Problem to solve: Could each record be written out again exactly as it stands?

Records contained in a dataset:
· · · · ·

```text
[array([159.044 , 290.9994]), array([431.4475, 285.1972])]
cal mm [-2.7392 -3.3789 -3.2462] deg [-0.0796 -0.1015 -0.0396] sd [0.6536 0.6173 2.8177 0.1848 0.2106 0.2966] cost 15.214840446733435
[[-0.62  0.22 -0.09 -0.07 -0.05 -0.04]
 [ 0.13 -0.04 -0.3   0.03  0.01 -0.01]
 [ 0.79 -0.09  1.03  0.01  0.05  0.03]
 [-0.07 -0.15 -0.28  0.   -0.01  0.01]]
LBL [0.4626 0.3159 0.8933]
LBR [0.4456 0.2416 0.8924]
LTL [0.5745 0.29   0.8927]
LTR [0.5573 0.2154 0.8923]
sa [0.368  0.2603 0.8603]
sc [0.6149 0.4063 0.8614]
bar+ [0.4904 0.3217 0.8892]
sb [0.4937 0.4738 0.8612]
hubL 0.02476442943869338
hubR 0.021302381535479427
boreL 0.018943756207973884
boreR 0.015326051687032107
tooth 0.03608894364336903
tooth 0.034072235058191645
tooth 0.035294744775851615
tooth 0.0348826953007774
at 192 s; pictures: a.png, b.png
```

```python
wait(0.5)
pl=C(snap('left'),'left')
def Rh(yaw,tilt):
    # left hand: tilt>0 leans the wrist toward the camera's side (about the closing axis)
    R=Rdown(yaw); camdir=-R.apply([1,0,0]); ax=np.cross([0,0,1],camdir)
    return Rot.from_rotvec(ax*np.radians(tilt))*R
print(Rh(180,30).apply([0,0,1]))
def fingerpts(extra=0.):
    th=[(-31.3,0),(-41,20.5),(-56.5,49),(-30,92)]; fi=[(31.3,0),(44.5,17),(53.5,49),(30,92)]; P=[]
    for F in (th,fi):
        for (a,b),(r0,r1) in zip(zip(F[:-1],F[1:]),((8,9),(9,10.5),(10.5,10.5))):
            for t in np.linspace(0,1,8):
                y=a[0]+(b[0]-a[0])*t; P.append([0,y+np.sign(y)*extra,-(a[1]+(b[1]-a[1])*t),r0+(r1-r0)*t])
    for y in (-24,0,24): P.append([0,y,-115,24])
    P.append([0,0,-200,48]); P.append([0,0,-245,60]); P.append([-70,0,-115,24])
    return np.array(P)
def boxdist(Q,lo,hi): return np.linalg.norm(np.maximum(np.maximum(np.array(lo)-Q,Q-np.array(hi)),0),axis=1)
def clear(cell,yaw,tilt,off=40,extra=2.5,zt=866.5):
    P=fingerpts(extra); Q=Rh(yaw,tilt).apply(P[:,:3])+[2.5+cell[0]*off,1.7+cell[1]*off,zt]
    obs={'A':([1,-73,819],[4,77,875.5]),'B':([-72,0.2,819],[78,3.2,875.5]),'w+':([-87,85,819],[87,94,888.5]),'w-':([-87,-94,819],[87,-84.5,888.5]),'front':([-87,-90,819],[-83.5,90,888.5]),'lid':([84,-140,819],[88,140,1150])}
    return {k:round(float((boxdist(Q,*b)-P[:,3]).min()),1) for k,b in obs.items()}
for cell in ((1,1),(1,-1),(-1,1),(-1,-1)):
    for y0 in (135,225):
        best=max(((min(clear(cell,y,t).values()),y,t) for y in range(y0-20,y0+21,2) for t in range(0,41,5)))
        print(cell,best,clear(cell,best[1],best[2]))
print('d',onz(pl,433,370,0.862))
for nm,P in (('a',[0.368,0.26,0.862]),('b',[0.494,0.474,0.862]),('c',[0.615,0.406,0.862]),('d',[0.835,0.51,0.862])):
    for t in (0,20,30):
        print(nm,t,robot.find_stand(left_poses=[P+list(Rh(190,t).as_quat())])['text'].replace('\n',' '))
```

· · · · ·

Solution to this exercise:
```text
[array([159.044 , 290.9994]), array([431.4475, 285.1972])]
cal mm [-2.7392 -3.3789 -3.2462] deg [-0.0796 -0.1015 -0.0396] sd [0.6536 0.6173 2.8177 0.1848 0.2106 0.2966] cost 15.214840446733435
[[-0.62  0.22 -0.09 -0.07 -0.05 -0.04]
 [ 0.13 -0.04 -0.3   0.03  0.01 -0.01]
 [ 0.79 -0.09  1.03  0.01  0.05  0.03]
 [-0.07 -0.15 -0.28  0.   -0.01  0.01]]
LBL [0.4626 0.3159 0.8933]
LBR [0.4456 0.2416 0.8924]
LTL [0.5745 0.29   0.8927]
LTR [0.5573 0.2154 0.8923]
sa [0.368  0.2603 0.8603]
sc [0.6149 0.4063 0.8614]
bar+ [0.4904 0.3217 0.8892]
sb [0.4937 0.4738 0.8612]
hubL 0.02476442943869338
hubR 0.021302381535479427
boreL 0.018943756207973884
boreR 0.015326051687032107
tooth 0.03608894364336903
tooth 0.034072235058191645
tooth 0.035294744775851615
tooth 0.0348826953007774
at 192 s; pictures: a.png, b.png
```

```python
wait(0.5)
pl=C(snap('left'),'left')
def Rh(yaw,tilt):
    # left hand: tilt>0 leans the wrist toward the camera's side (about the closing axis)
    R=Rdown(yaw); camdir=-R.apply([1,0,0]); ax=np.cross([0,0,1],camdir)
    return Rot.from_rotvec(ax*np.radians(tilt))*R
print(Rh(180,30).apply([0,0,1]))
def fingerpts(extra=0.):
    th=[(-31.3,0),(-41,20.5),(-56.5,49),(-30,92)]; fi=[(31.3,0),(44.5,17),(53.5,49),(30,92)]; P=[]
    for F in (th,fi):
        for (a,b),(r0,r1) in zip(zip(F[:-1],F[1:]),((8,9),(9,10.5),(10.5,10.5))):
            for t in np.linspace(0,1,8):
                y=a[0]+(b[0]-a[0])*t; P.append([0,y+np.sign(y)*extra,-(a[1]+(b[1]-a[1])*t),r0+(r1-r0)*t])
    for y in (-24,0,24): P.append([0,y,-115,24])
    P.append([0,0,-200,48]); P.append([0,0,-245,60]); P.append([-70,0,-115,24])
    return np.array(P)
def boxdist(Q,lo,hi): return np.linalg.norm(np.maximum(np.maximum(np.array(lo)-Q,Q-np.array(hi)),0),axis=1)
def clear(cell,yaw,tilt,off=40,extra=2.5,zt=866.5):
    P=fingerpts(extra); Q=Rh(yaw,tilt).apply(P[:,:3])+[2.5+cell[0]*off,1.7+cell[1]*off,zt]
    obs={'A':([1,-73,819],[4,77,875.5]),'B':([-72,0.2,819],[78,3.2,875.5]),'w+':([-87,85,819],[87,94,888.5]),'w-':([-87,-94,819],[87,-84.5,888.5]),'front':([-87,-90,819],[-83.5,90,888.5]),'lid':([84,-140,819],[88,140,1150])}
    return {k:round(float((boxdist(Q,*b)-P[:,3]).min()),1) for k,b in obs.items()}
for cell in ((1,1),(1,-1),(-1,1),(-1,-1)):
    for y0 in (135,225):
        best=max(((min(clear(cell,y,t).values()),y,t) for y in range(y0-20,y0+21,2) for t in range(0,41,5)))
        print(cell,best,clear(cell,best[1],best[2]))
print('d',onz(pl,433,370,0.862))
for nm,P in (('a',[0.368,0.26,0.862]),('b',[0.494,0.474,0.862]),('c',[0.615,0.406,0.862]),('d',[0.835,0.51,0.862])):
    for t in (0,20,30):
        print(nm,t,robot.find_stand(left_poses=[P+list(Rh(190,t).as_quat())])['text'].replace('\n',' '))
```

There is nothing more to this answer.